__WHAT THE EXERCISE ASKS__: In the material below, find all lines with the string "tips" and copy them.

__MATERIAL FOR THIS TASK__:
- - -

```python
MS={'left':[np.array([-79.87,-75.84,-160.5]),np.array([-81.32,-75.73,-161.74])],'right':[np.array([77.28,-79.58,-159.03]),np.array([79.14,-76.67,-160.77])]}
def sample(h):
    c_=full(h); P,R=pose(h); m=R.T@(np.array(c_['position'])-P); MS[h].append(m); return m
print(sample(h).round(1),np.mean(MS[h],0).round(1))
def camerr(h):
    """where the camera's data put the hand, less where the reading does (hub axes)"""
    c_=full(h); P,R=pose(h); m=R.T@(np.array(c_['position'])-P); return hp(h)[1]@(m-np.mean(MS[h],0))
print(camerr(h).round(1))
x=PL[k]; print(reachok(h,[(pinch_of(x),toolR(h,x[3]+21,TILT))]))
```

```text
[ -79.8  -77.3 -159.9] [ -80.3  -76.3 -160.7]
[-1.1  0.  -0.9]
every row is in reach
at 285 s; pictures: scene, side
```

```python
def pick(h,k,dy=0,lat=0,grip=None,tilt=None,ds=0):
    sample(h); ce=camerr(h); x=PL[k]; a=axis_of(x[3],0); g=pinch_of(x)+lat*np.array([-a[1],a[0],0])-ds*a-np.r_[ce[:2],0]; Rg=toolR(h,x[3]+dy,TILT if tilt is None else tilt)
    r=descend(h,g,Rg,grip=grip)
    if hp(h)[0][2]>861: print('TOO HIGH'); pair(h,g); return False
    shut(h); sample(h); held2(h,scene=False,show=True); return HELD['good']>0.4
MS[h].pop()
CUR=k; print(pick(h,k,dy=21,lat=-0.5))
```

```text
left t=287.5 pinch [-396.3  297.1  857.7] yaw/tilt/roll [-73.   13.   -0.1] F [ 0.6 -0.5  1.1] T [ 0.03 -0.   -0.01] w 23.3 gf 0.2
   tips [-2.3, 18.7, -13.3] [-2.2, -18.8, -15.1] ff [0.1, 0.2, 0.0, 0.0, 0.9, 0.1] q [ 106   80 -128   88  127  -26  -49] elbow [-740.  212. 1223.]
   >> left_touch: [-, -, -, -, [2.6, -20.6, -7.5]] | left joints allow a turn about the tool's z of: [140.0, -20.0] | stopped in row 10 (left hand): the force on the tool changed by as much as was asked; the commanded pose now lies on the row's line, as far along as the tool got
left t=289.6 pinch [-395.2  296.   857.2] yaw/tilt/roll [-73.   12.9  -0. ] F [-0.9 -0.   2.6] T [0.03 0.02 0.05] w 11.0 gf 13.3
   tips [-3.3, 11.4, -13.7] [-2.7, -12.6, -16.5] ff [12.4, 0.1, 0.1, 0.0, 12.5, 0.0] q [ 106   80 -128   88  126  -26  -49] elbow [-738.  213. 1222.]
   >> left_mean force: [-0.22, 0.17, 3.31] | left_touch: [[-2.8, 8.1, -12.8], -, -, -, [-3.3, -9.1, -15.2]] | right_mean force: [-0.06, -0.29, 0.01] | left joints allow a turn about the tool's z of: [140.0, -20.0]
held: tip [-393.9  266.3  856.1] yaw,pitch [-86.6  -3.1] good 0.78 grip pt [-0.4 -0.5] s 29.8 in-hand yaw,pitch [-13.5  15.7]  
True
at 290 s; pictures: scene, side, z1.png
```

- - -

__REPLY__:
   tips [-2.3, 18.7, -13.3] [-2.2, -18.8, -15.1] ff [0.1, 0.2, 0.0, 0.0, 0.9, 0.1] q [ 106   80 -128   88  127  -26  -49] elbow [-740.  212. 1223.]
   tips [-3.3, 11.4, -13.7] [-2.7, -12.6, -16.5] ff [12.4, 0.1, 0.1, 0.0, 12.5, 0.0] q [ 106   80 -128   88  126  -26  -49] elbow [-738.  213. 1222.]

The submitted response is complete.